Gold’s malleable nature allows it to be shaped easily - as such it has been prized for working into jewellery throughout antiquity. Jewels recovered from Ancient Egypt to the stunning costumes, jewellery and ornaments from Mughal India are awe inspiring! In more recent times we have discoveries such as the Staffordshire Hoard - discovered by a metal detectorist in 2009 near Lichfield. The hoard contains the largest collection of Anglo Saxon treasure ever found including over 4000 items! - believed to have been buried in the 7th Century. On display now it still exhibits incredible brilliance: as though made yesterday!

Pre Columbian peoples believed gold to be divine and that it fell from the sky! It had more spiritual associations than the monetary value we think of today . When The Spanish arrived; the allure of such abundance of gold proved irresistible. They plundered this as a means to unrivalled wealth and ultimately power.
Gold represents wealth and privilege as well as carrying everyday symbolism of human love and devotion - still evidenced today with the exchanging of wedding bands. Traditional plain gold bands are preferred because this noble metal will never tarnish. Gold charms - still popular today - hold a special significance for the wearer - worn originally as talismans to protect against ill fortune. Gold rings and watches were a traditional gift offered on special occasions - coming
of age, good service rewards and retirement gifts. For men; gold cuff links, signet rings, pens and watches make a gift extra special. For ladies : shiny gold lockets, bangles, chains and pendants add flair and always look classic. A touch of gold complements just about any outfit and even simple chains and gold earrings always add glamour!

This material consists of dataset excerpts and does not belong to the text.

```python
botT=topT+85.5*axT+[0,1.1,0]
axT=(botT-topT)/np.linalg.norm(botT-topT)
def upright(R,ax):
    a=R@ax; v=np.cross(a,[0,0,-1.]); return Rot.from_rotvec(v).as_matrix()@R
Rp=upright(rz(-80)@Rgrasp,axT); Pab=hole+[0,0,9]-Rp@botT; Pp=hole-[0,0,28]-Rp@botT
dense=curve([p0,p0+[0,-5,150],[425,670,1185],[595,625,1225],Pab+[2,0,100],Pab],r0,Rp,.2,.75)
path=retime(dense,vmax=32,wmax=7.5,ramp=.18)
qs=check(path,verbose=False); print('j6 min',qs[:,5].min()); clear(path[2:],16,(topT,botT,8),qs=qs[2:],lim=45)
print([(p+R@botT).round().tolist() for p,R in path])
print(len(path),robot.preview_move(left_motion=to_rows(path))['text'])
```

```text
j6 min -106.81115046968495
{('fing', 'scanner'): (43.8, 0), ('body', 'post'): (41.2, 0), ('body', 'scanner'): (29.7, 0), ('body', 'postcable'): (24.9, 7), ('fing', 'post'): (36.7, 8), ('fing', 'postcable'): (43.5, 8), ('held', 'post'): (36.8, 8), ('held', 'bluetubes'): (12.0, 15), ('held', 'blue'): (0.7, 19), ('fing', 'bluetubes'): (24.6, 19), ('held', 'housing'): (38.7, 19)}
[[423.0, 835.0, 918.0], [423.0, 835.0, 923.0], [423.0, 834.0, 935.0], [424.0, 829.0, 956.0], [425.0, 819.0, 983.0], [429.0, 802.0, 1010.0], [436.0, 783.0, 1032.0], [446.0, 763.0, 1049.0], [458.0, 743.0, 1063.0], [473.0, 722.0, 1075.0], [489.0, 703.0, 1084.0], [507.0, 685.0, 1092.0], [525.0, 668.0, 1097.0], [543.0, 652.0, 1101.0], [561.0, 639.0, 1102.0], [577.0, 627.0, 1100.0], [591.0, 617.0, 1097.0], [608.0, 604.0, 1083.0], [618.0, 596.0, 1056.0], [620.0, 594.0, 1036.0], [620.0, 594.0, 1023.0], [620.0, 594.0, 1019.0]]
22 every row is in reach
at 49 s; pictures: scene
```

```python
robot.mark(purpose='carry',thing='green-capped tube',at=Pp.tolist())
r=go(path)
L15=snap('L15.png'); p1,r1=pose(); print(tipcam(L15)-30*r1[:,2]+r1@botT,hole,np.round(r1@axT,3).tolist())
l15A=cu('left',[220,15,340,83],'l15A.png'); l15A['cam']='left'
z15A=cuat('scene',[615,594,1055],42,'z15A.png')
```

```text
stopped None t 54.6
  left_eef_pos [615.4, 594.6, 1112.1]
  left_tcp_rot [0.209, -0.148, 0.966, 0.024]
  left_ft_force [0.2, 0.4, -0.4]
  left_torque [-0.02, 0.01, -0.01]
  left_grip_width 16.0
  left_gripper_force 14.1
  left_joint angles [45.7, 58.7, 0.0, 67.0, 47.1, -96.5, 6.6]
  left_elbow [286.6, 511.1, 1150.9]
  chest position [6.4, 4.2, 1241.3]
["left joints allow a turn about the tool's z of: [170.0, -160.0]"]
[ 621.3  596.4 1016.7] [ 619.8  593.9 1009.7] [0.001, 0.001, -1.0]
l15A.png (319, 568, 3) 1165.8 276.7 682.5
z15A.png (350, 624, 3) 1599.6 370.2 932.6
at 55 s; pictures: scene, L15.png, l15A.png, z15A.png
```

Gold is a dense material and its heaviness means that small flakes and fragments can be found in rivers and alluvial deposits literally worldwide. In the UK we have our famous Welsh gold - highly favoured still by the Royal Family. In California/ East coast of America we had the Gold Rush of the mid 1800s where some 300,000 keen pundits raced to be the first to ‘strike gold” - a phrase we still use today! Boom towns such as San Francisco began to pop up throughout California as a result of this entirely pure chance discovery of gold nuggets in a river bed by a
carpenter who was surveying the area to erect a new sawmill!

Gold holds associations with high achievement or accolade - the Oscar statues are gold plated and in the sporting field, the highest attainment is a gold medal - we ‘go for gold’, we describe things as being “worth their weight in gold” or people who are ‘good as gold’ - the word has literally become part of our vernacular.

Gold has the allure of luxury and its appeal will always endure!